Credit: © iStockphoto.com/Stéphane Bidouze

Levels of the chemokine CXCL13 in the cerebrospinal fluid (CSF) show high sensitivity for acute, untreated Lyme neuroborreliosis (LNB), according to a recent prospective study. The disorder is caused by infection of the CNS with tick-borne Borrelia spp. (bacteria of the spirochete phylum) and is diagnosed on the basis of Borrelia-specific antibody levels and CSF pleocytosis. However, a time lag is observed between infection and antibody production, and antibodies may persist after the infection is cleared. A biomarker with higher sensitivity and specificity is, therefore, needed.

In the group of untreated patients with LNB, CSF levels of CXCL13 were markedly increased...

Several lines of evidence from previous studies suggested CXCL13 as a promising biomarker candidate, including high concentrations in the CSF of patients with LNB and in vitro studies showing the role of this chemokine in attracting antibody-producing B cells to the CSF in patients with LNB. However, “due to the lack of a prospective study, a definitive recommendation for routine clinical use could not yet be given,” explains Tobias Rupprecht, the senior author of the current study.

The study involved a cohort of 192 patients with pleocytosis and suspected LNB at a single center in Germany. Of this cohort, 14 patients were confirmed as having LNB, four of whom had not previously received Borrelia burgdorferi-specific antibiotic treatment. Owing to these low numbers of patients with LNB, the researchers also included CSF samples—collected and frozen up to 9 years previously—from patients with acute, untreated LNB.

In the group of untreated patients with LNB, CSF levels of CXCL13 were markedly increased (mean 15,149 pg/ml). By contrast, treated patients with LNB did not show substantially elevated CXCL13 levels, and the CXCL13 levels were normal in most of the 178 patients with diagnoses other than LNB. However, five patients with white blood cell malignancies and two patients with bacterial meningitis, none of whom had LNB, exhibited CXCL13 levels above the cut-off of 1,229 pg/ml and, therefore, “have to be considered a possible 'confounding' group,” says Rupprecht. Nevertheless, “our prospective study confirmed the high sensitivity (94.1%) and specificity (96.1%) of CXCL13 as a diagnostic marker for acute LNB,” he adds.
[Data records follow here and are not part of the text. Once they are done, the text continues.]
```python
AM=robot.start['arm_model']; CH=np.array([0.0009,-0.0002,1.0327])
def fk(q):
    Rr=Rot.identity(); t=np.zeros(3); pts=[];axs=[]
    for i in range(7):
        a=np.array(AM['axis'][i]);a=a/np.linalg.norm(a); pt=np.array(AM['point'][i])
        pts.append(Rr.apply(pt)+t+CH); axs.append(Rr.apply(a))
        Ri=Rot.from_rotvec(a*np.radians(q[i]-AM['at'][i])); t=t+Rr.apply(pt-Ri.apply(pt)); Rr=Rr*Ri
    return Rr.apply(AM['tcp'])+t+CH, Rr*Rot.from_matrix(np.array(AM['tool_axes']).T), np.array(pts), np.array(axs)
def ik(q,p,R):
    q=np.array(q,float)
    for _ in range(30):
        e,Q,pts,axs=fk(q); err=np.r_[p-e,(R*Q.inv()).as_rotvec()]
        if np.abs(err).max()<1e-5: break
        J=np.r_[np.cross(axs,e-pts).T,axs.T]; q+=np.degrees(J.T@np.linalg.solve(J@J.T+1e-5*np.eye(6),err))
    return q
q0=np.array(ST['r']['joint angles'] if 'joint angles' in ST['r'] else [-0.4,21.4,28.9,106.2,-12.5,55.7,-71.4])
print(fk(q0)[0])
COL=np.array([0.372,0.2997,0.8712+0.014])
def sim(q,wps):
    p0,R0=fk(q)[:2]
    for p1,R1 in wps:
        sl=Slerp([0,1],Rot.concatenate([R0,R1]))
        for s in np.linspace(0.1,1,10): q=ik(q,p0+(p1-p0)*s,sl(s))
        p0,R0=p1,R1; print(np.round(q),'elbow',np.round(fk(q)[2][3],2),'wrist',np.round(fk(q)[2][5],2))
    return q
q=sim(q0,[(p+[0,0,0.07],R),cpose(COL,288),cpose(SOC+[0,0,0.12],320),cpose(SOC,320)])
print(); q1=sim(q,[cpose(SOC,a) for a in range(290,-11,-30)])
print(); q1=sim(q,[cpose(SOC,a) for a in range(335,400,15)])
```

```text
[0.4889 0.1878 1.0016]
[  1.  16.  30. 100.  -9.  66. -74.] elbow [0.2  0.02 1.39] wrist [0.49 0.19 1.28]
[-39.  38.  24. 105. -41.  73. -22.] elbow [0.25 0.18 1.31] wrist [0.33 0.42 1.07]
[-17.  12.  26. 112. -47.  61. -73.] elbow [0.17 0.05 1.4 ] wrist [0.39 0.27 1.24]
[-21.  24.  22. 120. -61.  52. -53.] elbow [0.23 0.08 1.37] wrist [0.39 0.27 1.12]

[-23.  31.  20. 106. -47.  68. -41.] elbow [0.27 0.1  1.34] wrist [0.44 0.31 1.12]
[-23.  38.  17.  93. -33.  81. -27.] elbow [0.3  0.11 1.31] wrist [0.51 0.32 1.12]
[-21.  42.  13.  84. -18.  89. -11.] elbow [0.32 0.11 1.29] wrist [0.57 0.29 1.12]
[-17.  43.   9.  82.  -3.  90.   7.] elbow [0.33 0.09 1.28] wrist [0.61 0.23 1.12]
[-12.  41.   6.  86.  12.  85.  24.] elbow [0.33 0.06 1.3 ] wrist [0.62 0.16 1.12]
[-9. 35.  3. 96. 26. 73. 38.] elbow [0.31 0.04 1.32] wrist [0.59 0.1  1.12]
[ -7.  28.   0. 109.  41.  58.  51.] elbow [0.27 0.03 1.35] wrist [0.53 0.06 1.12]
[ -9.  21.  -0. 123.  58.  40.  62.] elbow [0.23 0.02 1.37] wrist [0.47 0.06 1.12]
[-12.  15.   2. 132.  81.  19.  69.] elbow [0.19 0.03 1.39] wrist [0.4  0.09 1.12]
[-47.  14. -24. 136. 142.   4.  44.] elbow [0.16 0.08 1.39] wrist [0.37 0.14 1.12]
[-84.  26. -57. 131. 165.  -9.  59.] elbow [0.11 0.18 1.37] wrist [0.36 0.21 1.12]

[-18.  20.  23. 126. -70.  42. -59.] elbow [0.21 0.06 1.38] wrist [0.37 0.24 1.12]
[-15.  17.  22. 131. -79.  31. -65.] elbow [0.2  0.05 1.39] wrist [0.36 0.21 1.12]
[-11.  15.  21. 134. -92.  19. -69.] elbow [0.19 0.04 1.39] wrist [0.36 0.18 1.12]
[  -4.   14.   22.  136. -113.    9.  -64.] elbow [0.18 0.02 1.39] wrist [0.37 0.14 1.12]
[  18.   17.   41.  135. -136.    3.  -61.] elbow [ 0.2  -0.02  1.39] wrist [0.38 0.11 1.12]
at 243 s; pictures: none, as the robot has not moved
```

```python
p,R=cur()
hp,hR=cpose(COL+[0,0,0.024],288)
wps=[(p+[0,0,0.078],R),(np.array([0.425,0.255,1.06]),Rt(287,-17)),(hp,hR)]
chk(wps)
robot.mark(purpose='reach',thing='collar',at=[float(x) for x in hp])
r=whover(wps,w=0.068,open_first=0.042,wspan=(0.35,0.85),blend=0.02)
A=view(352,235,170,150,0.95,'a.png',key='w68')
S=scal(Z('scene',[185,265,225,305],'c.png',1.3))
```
B. burgdorferi-specific antibody levels showed the same specificity as CXCL13 but lower sensitivity (85.7%) because two false-negative results were obtained, presumably owing to the delay in antibody production following infection. As shown in previously studies, CXCL13 production occurs at an early stage of CSF infection, which could represent an advantage of assessing CXCL13 levels rather than antibody indices for diagnosing infection. CXCL13 levels could also be used to discriminate between an active infection and a subsided infection, when antibodies still persist.

Further studies are needed to determine whether the species of Borrelia—which varies across continents and influences the inflammatory process—affects the CXCL13 response profile.